Why, specifically, was Eluned Morgan, health minister for three years from 2021, seemingly blind to this catastrophic worsening? Didn’t she notice what was going on, or did she simply fail to do anything effective to stop the rot?
What about her predecessors during the period in question - Mark Drakeford and Vaughan Gething? The evidence of government-level supervised neglect of stroke victims seems irresistible in their cases too.
And yet with every notch that average amber response times grew, so inevitably did the prospect for patients of long-term damage to speech, movement, brain function.
Last month, Jack Goodchild, who lives in Rhydyfelin, near Aberystwyth, told the Cambrian News his father had a stroke and waited two-and-a-half hours for an ambulance. In the end, he in desperation drove him to Bronglais Hospital in the back of a van. Without his intervention, the hospital told him, his father “would almost certainly have lost the ability to walk or talk.”

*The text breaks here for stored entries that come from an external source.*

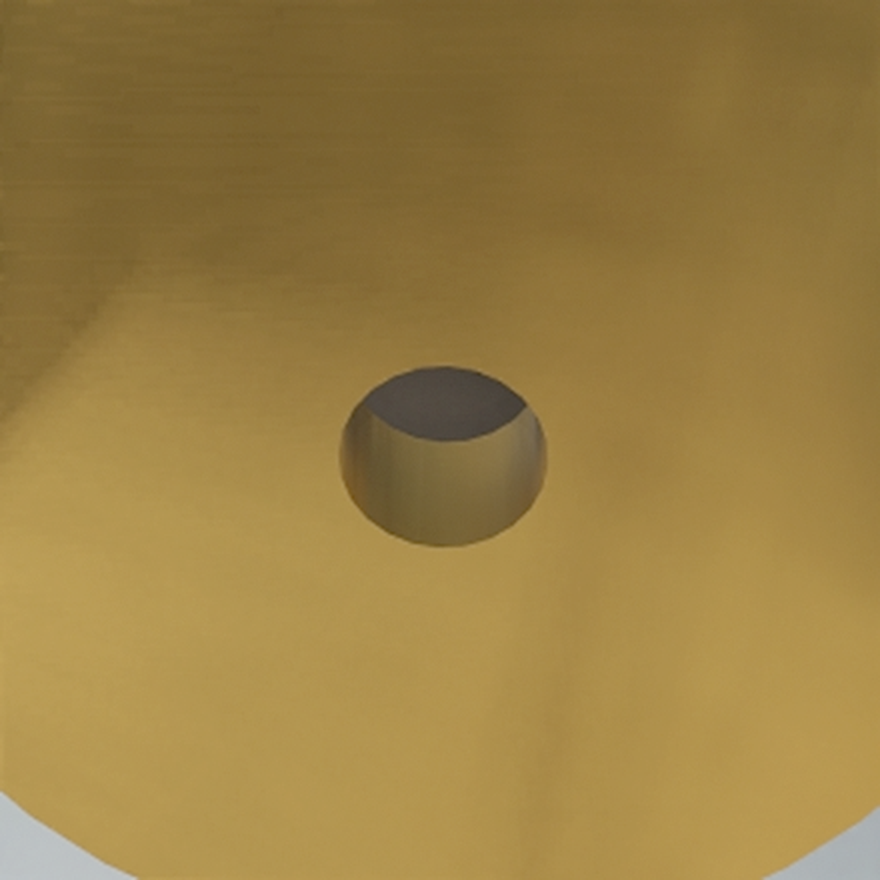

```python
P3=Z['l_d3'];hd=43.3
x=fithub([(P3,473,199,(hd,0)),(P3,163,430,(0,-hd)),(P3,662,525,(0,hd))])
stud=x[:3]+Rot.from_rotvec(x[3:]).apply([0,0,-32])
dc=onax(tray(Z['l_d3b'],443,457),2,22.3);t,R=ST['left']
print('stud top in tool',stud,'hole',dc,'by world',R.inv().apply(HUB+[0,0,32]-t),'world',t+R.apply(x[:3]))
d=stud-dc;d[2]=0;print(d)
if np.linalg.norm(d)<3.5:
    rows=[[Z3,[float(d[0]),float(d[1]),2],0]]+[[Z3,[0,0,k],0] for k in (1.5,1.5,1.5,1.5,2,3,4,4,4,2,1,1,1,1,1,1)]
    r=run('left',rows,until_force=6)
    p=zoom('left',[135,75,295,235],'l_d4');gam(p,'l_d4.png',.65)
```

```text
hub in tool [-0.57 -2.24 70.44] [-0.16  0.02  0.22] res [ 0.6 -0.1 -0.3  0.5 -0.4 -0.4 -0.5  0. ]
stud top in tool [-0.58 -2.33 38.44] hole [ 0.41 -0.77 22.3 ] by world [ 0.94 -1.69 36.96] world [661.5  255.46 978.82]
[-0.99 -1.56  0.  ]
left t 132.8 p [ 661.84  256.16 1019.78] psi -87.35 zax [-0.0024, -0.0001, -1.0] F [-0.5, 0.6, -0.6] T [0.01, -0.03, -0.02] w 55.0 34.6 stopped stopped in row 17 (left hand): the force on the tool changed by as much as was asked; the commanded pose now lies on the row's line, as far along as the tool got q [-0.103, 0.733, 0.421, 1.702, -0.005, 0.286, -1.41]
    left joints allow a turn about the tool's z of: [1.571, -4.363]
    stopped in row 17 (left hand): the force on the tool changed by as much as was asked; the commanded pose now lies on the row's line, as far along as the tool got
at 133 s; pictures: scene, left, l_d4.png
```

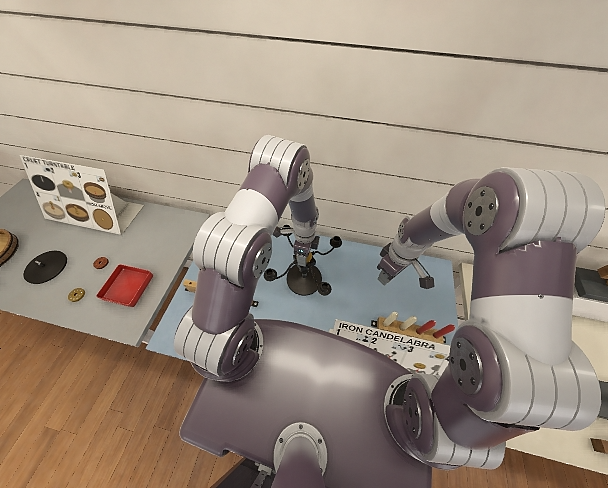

Welsh Labour government failures over so many years to tackle a highly visible and dramatically worsening crisis over bed-blocking, overstretched A-and-E departments and consequent marked deterioration in ambulance response times is so serious a shortcoming that it will be surprising if voters don’t register the fact at next year’s polling.
The reality of those jobs for the boys...
POLITICIANS don’t usually need much persuading to tell us what they think, even if their utterances are revealed to now and again veer towards stinginess with the truth.
When it’s not so, their favourite trick is to go silent. This is what’s happening over the continuing scandal of Members of the Senedd shamelessly slotting each others’ relatives and friends into well paid, publicly-funded jobs that members of the public never get the chance to apply for. It would be mincing words to describe this wheeze as anything other than corrupt.
That, and, into the bargain, a recommendation that information about this malodorous arrangement should be hidden from the public, despite a clear conflict of interest.
MSs who came under a small-scale flurry of media attention about all this a month or so ago will have assumed that, having been given a bit of an airing, the subject had been laid to rest, blotted out by the daily whirlpool of social media claptrap.
Luckily for anyone who has yet to abandon a fixed expectation of open and accountable democratic government, it hasn’t been. For one thing, the entirety of this slice of sleaze from the Senedd’s fantasy-named standards committee is, for the moment, no more than a recommendation, albeit one which the committee, and no doubt MSs at large, assume will win the full Senedd’s approval when it comes up for debate later this month. Without howls of public disapproval, that may indeed be exactly what happens.
Just a reminder of what we’re talking about. The jobs-for-the-favoured tasks in question are not about tea-making, dusting framed photographs of MSs’ nearest and dearest or taking the member’s dog for a walk. They are for such as caseworkers, researchers, administrators, offering paid holidays and pensions and salaries of up to perhaps £50,000.
Only one of the MSs I emailed on this - including upcoming candidate Baroness Morgan - got back to me. But the exception, Ceredigion MS Elin Jones, repeatedly declined to say whether she does or doesn’t approve of publicly-funded jobs for each others’ families and friends. That was a disappointment. Equally, she’ll know that silence almost invariably means assent.